I saw blogger @maji? making it on Youtube, and I really wanted to try it. maji? is a Korean food blogger I particularly like. The fusion and creative dishes with a Japanese-style filter make me happy.

You can feel the joy of hand-made food through the screen. Based on her recipe, I also added apples and carrots to make the taste thicker and sweeter. Ingredients: One golden pumpkin (about 500g), half an apple and an onion.

Half a carrot, a small stick of garlic, 2 cloves of milk, 200ml of milk, 400ml of water, salt, black pepper, coffee powder, parsley, chopped cream. Steps: ①Peel and cut the pumpkin into cubes, then put it in the microwave for about 7 minutes until soft and mushy ②Apple, onion, carrot, garlic

Cut into pieces ③ Add a little oil to the pot, add minced garlic over medium-low heat, add onion first, add salt to drain out the water, then add carrots and apples in sequence, add a little water several times during the frying process, finally add pumpkin and stir-fry.

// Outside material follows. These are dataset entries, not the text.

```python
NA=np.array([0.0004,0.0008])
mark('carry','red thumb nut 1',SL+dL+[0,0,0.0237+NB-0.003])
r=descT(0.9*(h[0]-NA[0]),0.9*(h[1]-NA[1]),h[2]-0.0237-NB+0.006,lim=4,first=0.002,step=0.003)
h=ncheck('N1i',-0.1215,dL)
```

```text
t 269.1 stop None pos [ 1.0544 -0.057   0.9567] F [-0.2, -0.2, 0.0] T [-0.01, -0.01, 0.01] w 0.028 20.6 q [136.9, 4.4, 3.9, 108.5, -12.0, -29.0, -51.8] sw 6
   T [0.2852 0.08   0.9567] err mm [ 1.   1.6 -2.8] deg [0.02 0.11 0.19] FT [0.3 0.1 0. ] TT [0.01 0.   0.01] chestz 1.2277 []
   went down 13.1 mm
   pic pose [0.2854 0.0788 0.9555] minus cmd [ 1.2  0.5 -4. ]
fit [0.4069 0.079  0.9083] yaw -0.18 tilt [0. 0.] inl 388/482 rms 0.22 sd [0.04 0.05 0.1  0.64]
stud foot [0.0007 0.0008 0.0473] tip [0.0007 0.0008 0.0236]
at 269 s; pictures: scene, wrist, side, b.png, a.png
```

④Pour all the ingredients into the food processor, add a spoonful of honey, beat until it becomes thick and then pour it into the pot. ⑤Turn on medium-low heat, reduce to low heat after bubbling, pour in milk, and add salt and pepper according to taste.

Stir slowly ⑥Turn off the heat, serve on a plate, sprinkle with parsley powder and a little cream? ②Kimchi Fried Rice Tips: Kimchi fried rice lies in the "mixing" I like spicy food, and Korean kimchi is spicy

It's both sour and sweet, appetizing and soothing, so I always order a plate of kimchi whenever I go to a restaurant. A few days ago, when I was rewatching the Korean variety show Home Cooking, Mr. Bai couldn't help but have an appetite when he saw this kimchi fried rice.